Since I am not a Java developer, I ported the library (we are still working on all the features) in Golang and now it’s in the main testcontainers/testcontainers-go organization.
func TestNginxLatestReturn(t *testing.T) {
ctx := context.Background()
req := testcontainers.ContainerRequest{
Image: "nginx",
ExposedPorts: []string{"80/tcp"},
}
nginxC, err := testcontainers.GenericContainer(ctx, testcontainers.GenericContainerRequest{
ContainerRequest: req,
Started: true,
})
if err != nil {
t.Error(err)
}
defer nginxC.Terminate(ctx)
ip, err := nginxC.Host(ctx)
if err != nil {
t.Error(err)
}
port, err := nginxC.MappedPort(ctx, "80")
if err != nil {
t.Error(err)
}
resp, err := http.Get(fmt.Sprintf("http://%s:%s", ip, port.Port()))
if resp.StatusCode != http.StatusOK {
t.Errorf("Expected status code %d. Got %d.", http.StatusOK, resp.StatusCode)
}
}
Creating the Test
This is what it looks like:ctx := context.Background()
req := testcontainers.ContainerRequest{
Image: "nginx",
ExposedPorts: []string{"80/tcp"},
}
nginxC, err := testcontainers.GenericContainer(ctx, testcontainers.GenericContainerRequest{
ContainerRequest: req,
Started: true,
})
if err != nil {
t.Error(err)
}
defer nginxC.Terminate(ctx)
You create the nginx container and with the defer nginxC.Terminate(ctx)
command, you are cleaning up the container when the test is over. Remember ryuk? it is not a mandatory command, but testcontainers-go uses it to remove the containers at some point.
Modules
The Java library has a feature called modules where you get pre-canned containers such as databases (mysql, postgress, cassandra, etc.) or applications like nginx.The go version is working on something similar but it is still an open pr.If you’d like to build a microservice your application relies on from the upstream video, this is a great feature. Or if you would like to test how your application behaves from inside a container (probably more similar to where it will run in prod). This is how it works in Java:
@Rule
public GenericContainer dslContainer = new GenericContainer(
new ImageFromDockerfile()
.withFileFromString("folder/someFile.txt", "hello")

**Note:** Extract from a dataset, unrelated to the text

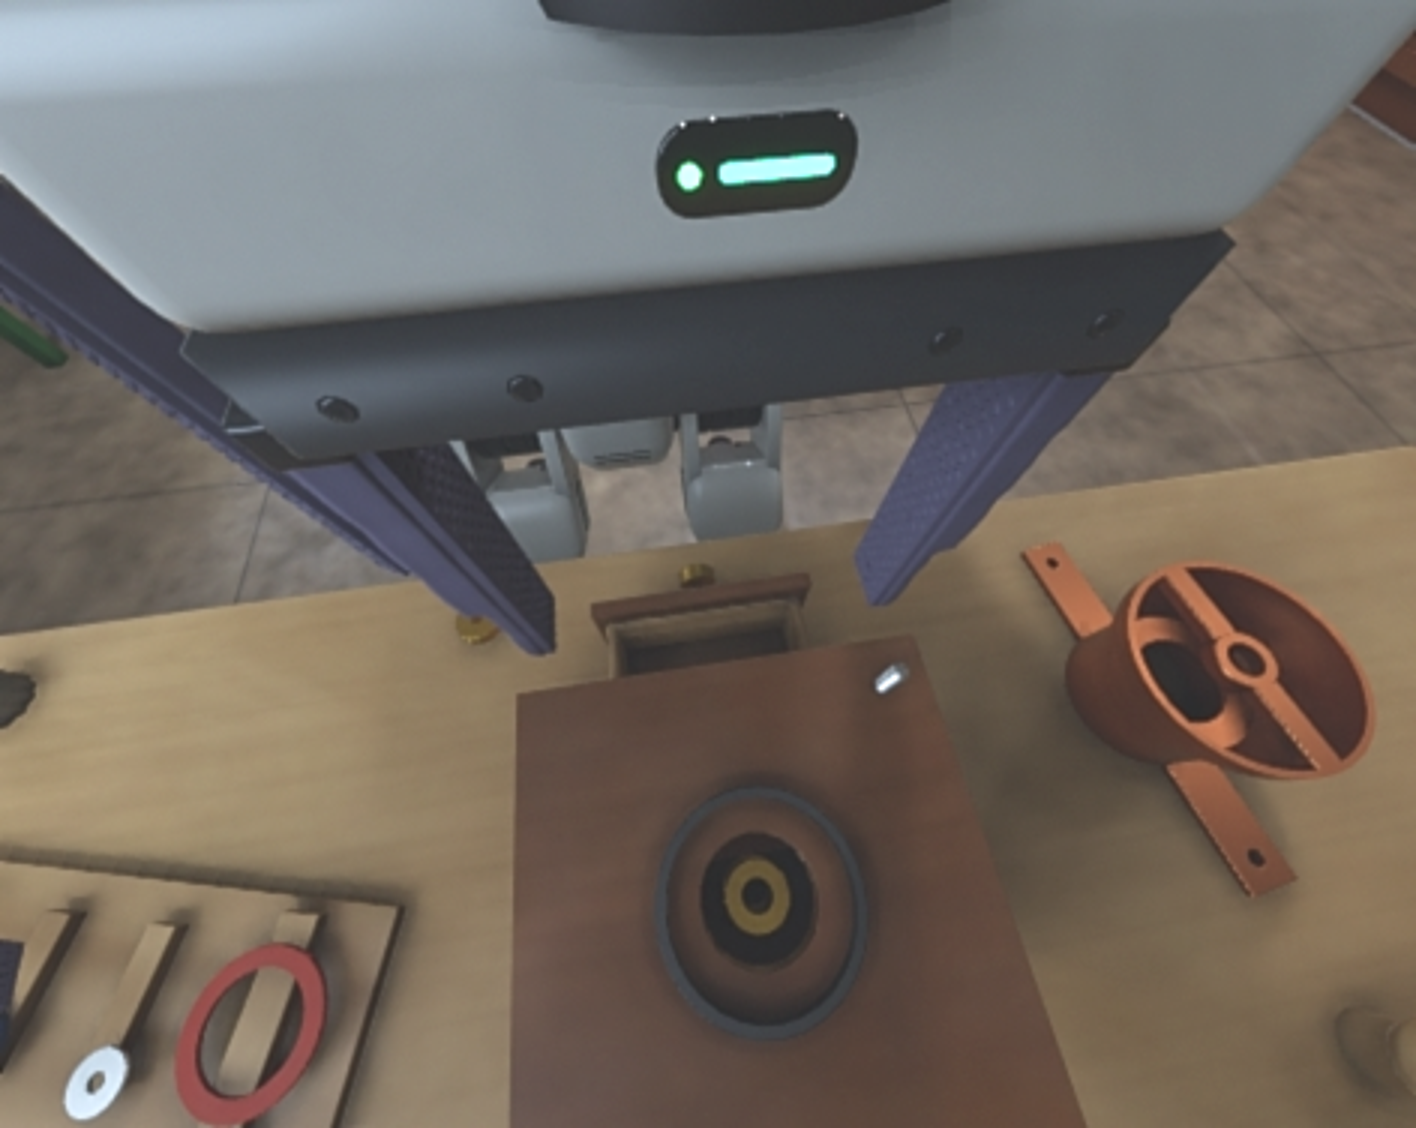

.withFileFromClasspath("test.txt", "mappable-resource/test-resource.txt")
.withFileFromClasspath("Dockerfile", "mappable-dockerfile/Dockerfile"))
What I’m working on now
Something that I am currently working on is a newcanned
container that uses kind to spin up Kubernetes clusters inside a container. If your applications use the Kubernetes API, you can test it in integration:
ctx := context.Background()
k := &KubeKindContainer{}
err := k.Start(ctx)
if err != nil {
t.Fatal(err.Error())
}
defer k.Terminate(ctx)
clientset, err := k.GetClientset()
if err != nil {
t.Fatal(err.Error())
}
ns, err := clientset.CoreV1().Namespaces().Get("default", metav1.GetOptions{})
if err != nil {
t.Fatal(err.Error())
}
if ns.GetName() != "default" {
t.Fatalf("Expected default namespace got %s", ns.GetName())
This feature is still a work in progress as you can see from PR67.
Calling All Coders
The Java version for testcontainers is the first one developed, it has a lot of features not ported to the Go version or to other libraries as well such as JavaScript, Rust, .Net.

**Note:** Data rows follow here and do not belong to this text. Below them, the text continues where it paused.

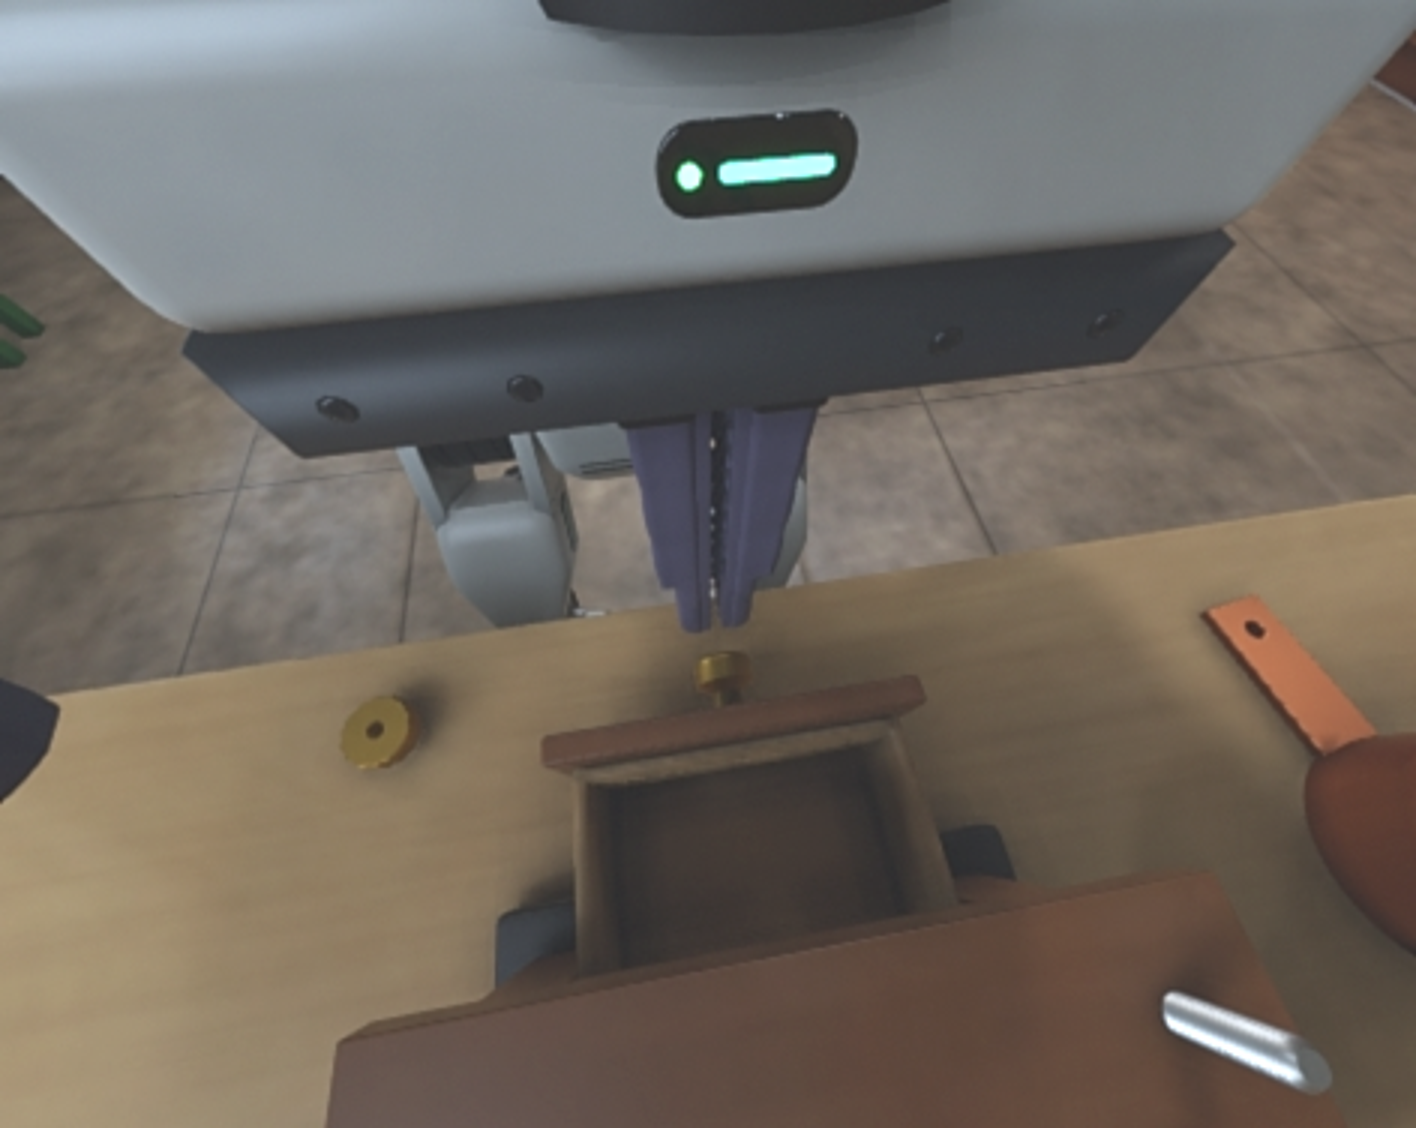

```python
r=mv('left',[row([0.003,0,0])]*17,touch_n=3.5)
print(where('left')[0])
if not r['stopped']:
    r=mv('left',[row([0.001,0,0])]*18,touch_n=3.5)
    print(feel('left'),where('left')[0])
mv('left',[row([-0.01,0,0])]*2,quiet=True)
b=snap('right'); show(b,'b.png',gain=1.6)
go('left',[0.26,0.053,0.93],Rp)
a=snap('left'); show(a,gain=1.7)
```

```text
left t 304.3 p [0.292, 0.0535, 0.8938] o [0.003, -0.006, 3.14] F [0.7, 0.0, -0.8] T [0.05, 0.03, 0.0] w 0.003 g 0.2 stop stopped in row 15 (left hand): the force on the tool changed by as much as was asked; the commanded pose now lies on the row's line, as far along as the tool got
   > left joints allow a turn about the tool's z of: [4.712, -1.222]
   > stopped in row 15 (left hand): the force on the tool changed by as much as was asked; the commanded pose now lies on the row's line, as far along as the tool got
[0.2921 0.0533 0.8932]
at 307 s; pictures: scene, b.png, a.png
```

My suggestion is to try the one written in your language and to contribute to it.
In Go we don’t have a way to programmatically build images. I am thinking to embed
buildkit
or img in order to get a damonless builder that doesn’t depend on Docker. The great part about working with the Go version is that all the container related libraries are already in Go, so you can do a very good work of integration with them.